Le ton était moqueur, presque offensant. Une chose était sûre, la créature n'avait rien d'humain. La vacancière se persuadait du contraire, le cœur battant dans sa poitrine alors qu'elle ne pouvait se résoudre à rebrousser chemin. L'attraction responsable de sa venue n'avait cessé d'opérer, elle se déclarait même encore plus forte désormais. Son interlocutrice possédait un charme magnétique auquel la malheureuse victime ne saurait se soustraire. Même sa peur toute naturelle ne l'encouragea pas à fuir.

—C'est toi qui m'as...

—Bien sûr que non, sourit-elle. Ce sont tes jambes qui ont agi, pas moi. Je me suis contentée d'éveiller le désir, il existait déjà bien avant cette nuit. Je ne suis que la conséquence, tu es l'unique responsable de ta venue.

—Qui es-tu ? interrogea Airelle, le vent frais provoquant un frisson sur sa peau dénudée.

—Je me nomme Cléore, mais cela ne t'avance à rien. Ce nom que j'emprunte ne symbolise rien à la surface.

Son regard planté dans celui de la jeune fille, Cléore se jouait du contrôle qu'elle exerçait sur l'humaine. Comme d'une marionnette dont elle tirait les ficelles en secret. Sa peau luisait et les yeux humides d'Airelle ne pouvaient se détacher de ce corps singulier.
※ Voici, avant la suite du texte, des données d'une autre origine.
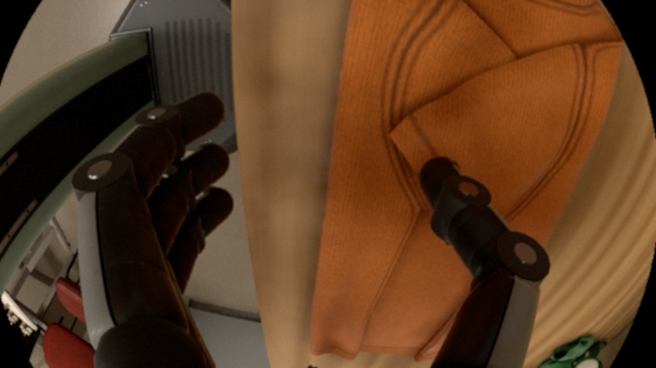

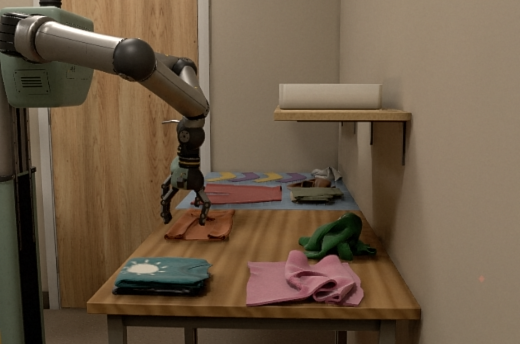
Les seins que l'eau n'avait pas encore engloutis semblaient la narguer. Tout en l'anatomie voisine inspirait le désir et une envie indétrônable.

—Je me nomme Airelle, dit-elle, sa voix étranglée décrédibilisant cette présentation polie.

—Dis-moi, Airelle. Sais-tu ce que l'on raconte sur les créatures qui peuplent les océans ? Quelles sont les légendes qui pullulent par ici ?

—Je n'en connais aucune, je ne viens pas d'ici, répondit l'interpellée, pendue aux lèvres de son étrange interlocutrice.

—Bien sûr, mais que sais-tu au sujet de toutes ces histoires ?

La jeune fille ouvrit la bouche pour la refermer immédiatement, confuse. Les clapotis de l'eau produisaient un son hypnotique alors que l'odeur saline chatouillait ses narines. Cléore venait d'avancer d'un pas en sa direction, comme pour lui prouver que rien en ce monde ne saurait l'arrêter.

—Fais un petit effort, tu sais ce que l'on raconte à propos des sirènes. Personne n'ignore les histoires à leur sujet.

—Je connais la légende d'Ulysse, récita-t-elle, vivement. Je sais qu'il ne faut pas écouter leurs appels. Elles peuvent rendre fou n'importe quel homme et l'entraîner dans les profondeurs. Mais ce sont des fables pour enfants, celles que les parents racontent avant d'embrasser leur front, pour éviter qu'ils ne fassent des bêtises.